Following a cluster of yelling and screaming from a young leader, herds of youngsters resemble groups of wild monkeys, dressed in red and flocked into every apartment to snatch whatever valuable in the houses. Teenage Charles tightened his mother's arm, attempted to rescue her from the plight of being tattered and battered by the group of rebellious youths. Two of his famished brother and sister had already died, due to starvation several days before, when the onslaught of Cultural Revolution finally loomed over their village. He found life insanely hopeless, seeing his tears and sweats and blood mixing up together dropping to the messy ground, where lively grasses turned into deadly corpses and pristine blue lake into a pond of bloody red water. Cries and yells, pain and misery penetrated the entirety of his world.
It was not the first time I hear his deplorable past encounters, but my feelings of pity and empathy towards Charles didn't fade over time. It was not his indolence which drove him towards the blue-collar status, but his misfortunes, coined in Chinese, his "predestined fate".

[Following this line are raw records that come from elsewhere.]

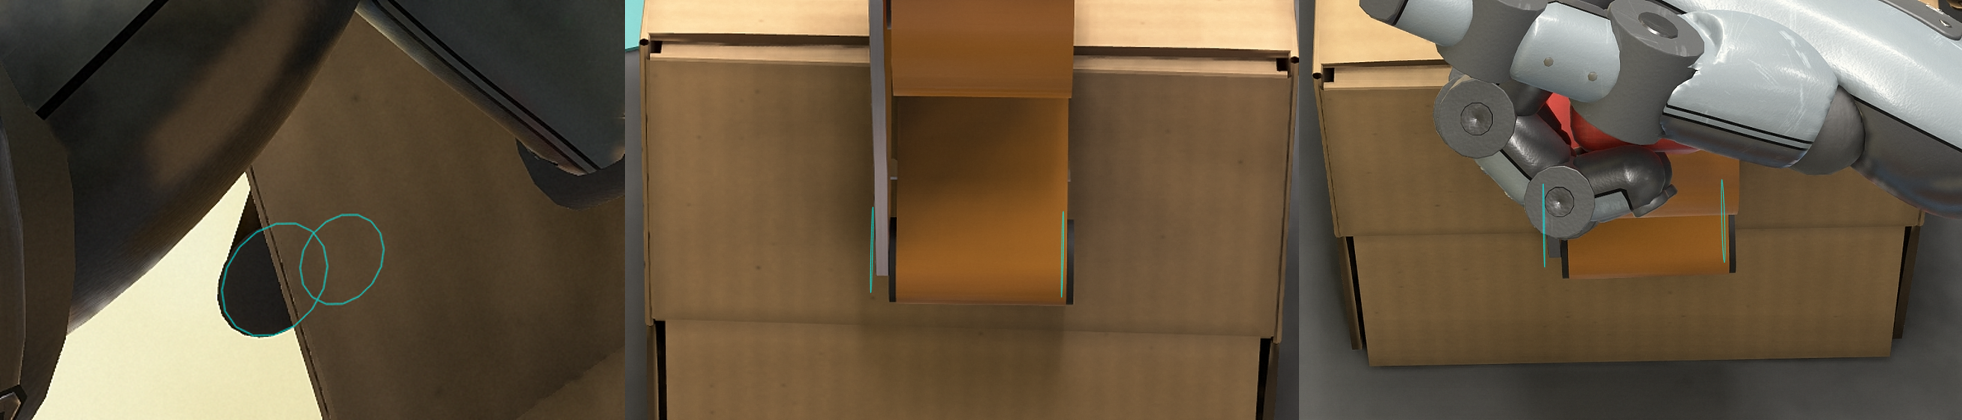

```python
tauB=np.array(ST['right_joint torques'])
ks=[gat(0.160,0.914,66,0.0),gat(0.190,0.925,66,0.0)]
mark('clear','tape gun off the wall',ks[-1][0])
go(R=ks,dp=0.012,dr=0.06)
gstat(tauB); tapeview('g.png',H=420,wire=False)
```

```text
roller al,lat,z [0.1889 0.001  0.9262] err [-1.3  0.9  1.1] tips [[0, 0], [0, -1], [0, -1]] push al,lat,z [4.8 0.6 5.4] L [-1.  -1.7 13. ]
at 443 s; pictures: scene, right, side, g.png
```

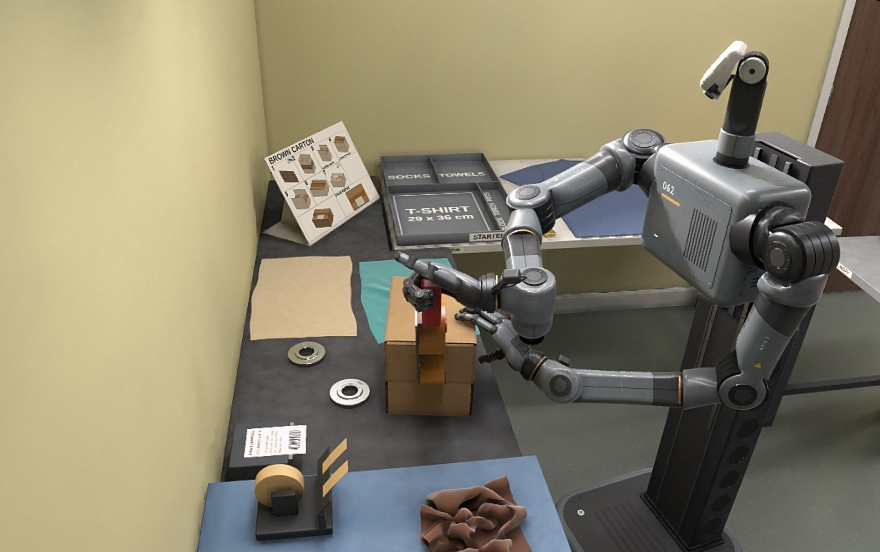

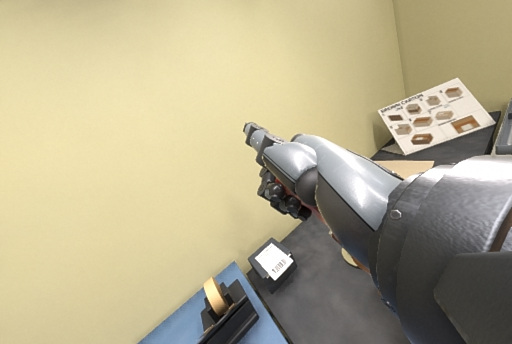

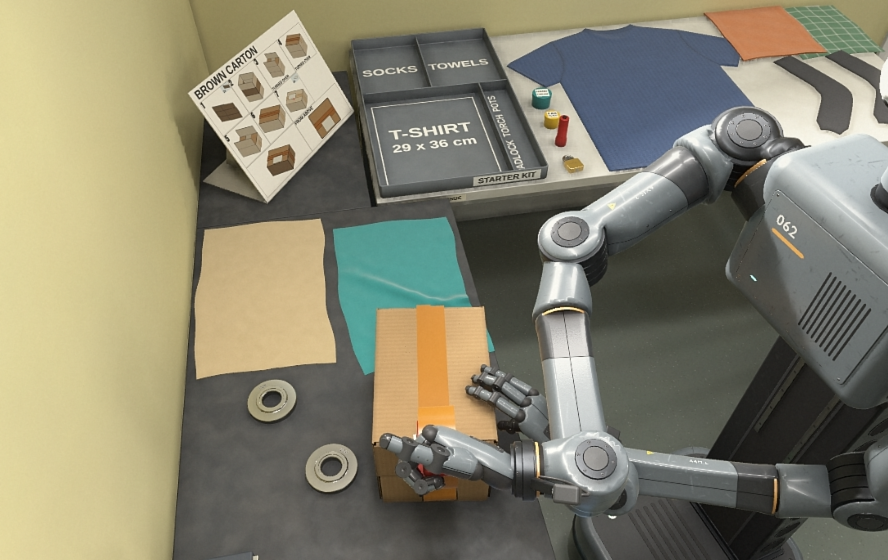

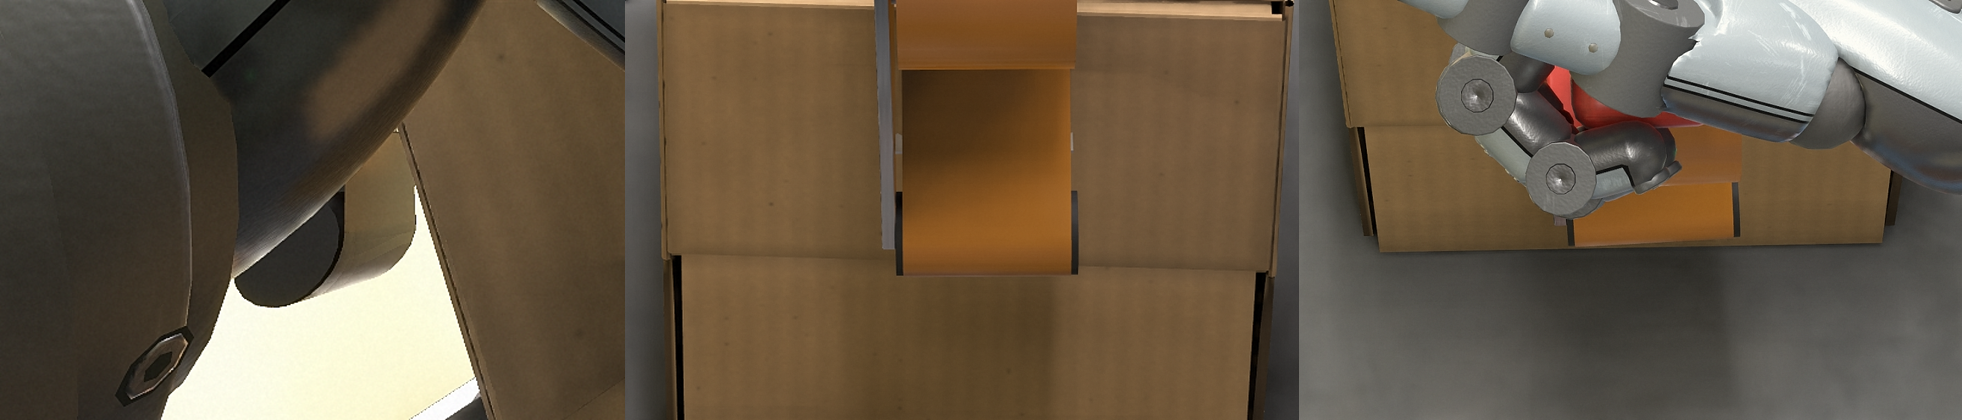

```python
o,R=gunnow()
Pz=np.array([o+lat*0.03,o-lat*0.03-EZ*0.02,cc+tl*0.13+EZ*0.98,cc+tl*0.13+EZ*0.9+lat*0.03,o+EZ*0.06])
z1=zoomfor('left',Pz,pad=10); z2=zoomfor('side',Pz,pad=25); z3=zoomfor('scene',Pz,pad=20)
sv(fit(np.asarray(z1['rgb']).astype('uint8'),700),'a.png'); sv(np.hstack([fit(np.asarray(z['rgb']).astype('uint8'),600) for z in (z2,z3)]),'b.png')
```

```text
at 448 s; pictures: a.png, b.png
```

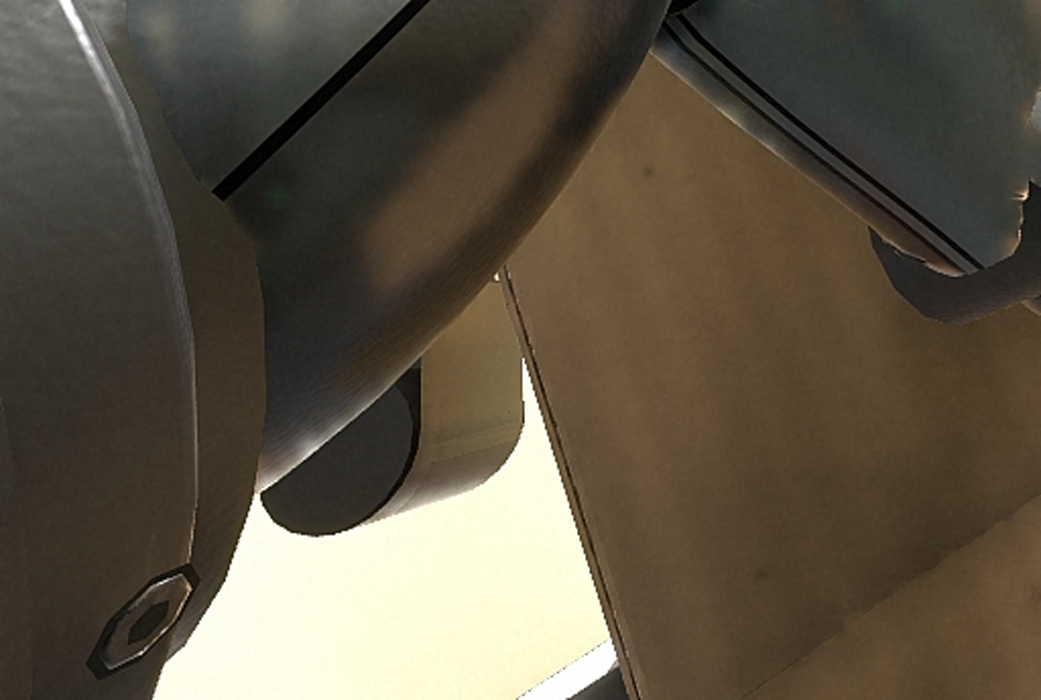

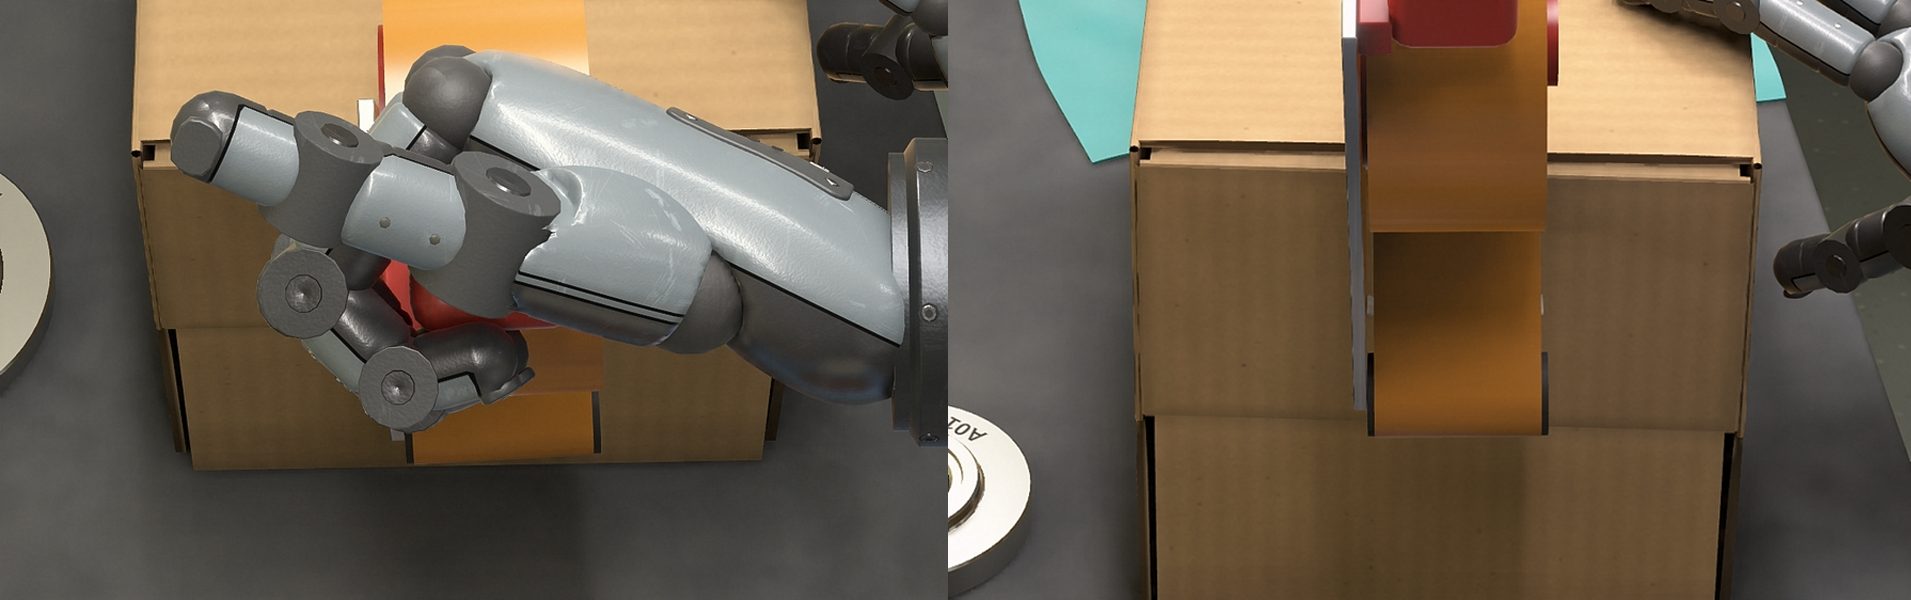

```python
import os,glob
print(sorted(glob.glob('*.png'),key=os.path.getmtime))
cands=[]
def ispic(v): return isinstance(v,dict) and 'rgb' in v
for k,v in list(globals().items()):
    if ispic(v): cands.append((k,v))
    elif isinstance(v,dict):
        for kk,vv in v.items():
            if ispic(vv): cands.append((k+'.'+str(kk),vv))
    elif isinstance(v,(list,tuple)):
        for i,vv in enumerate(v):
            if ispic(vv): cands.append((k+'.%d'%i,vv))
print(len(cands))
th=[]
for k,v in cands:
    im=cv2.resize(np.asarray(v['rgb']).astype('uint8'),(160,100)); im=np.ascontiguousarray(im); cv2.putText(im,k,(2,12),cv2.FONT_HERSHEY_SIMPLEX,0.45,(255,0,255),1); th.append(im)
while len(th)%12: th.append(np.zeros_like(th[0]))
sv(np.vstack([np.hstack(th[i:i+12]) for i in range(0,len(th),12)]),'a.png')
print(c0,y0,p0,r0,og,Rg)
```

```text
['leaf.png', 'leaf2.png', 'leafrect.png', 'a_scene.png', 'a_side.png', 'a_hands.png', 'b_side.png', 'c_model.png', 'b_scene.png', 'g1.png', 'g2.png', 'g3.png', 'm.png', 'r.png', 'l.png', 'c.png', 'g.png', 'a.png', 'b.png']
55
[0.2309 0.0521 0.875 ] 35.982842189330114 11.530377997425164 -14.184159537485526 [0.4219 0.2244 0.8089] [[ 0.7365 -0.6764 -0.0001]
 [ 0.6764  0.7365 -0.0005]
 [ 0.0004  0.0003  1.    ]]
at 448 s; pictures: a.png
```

Our conversation paused and fell into several minutes of silence. His skin was still shining in wet, with white powders scattering ubiquitously on his sweating body. It reminded me of the white traces left on fingerprints after holding a piece of chalk writing on blackboard. Such experience is joyful, yet such for him was not.
The burning sun was setting, and it splashed the sky with plum red. Feeling embarrassed, he wiped his eyes and clothed himself. We left the alley and proceeded to a restaurant for dinner, not even turning our head back to the two middle-aged women sitting along the window in Starbucks, whom I believed gossiping on Charles throughout the conversation.
When I heard from a mother at the neighboring dining table who urged her son to study hard and intimidated him with the term "coolie", I smiled as I love Charles' sparkling eye, and I despised upon remembering the years living in my grandma's fallacy.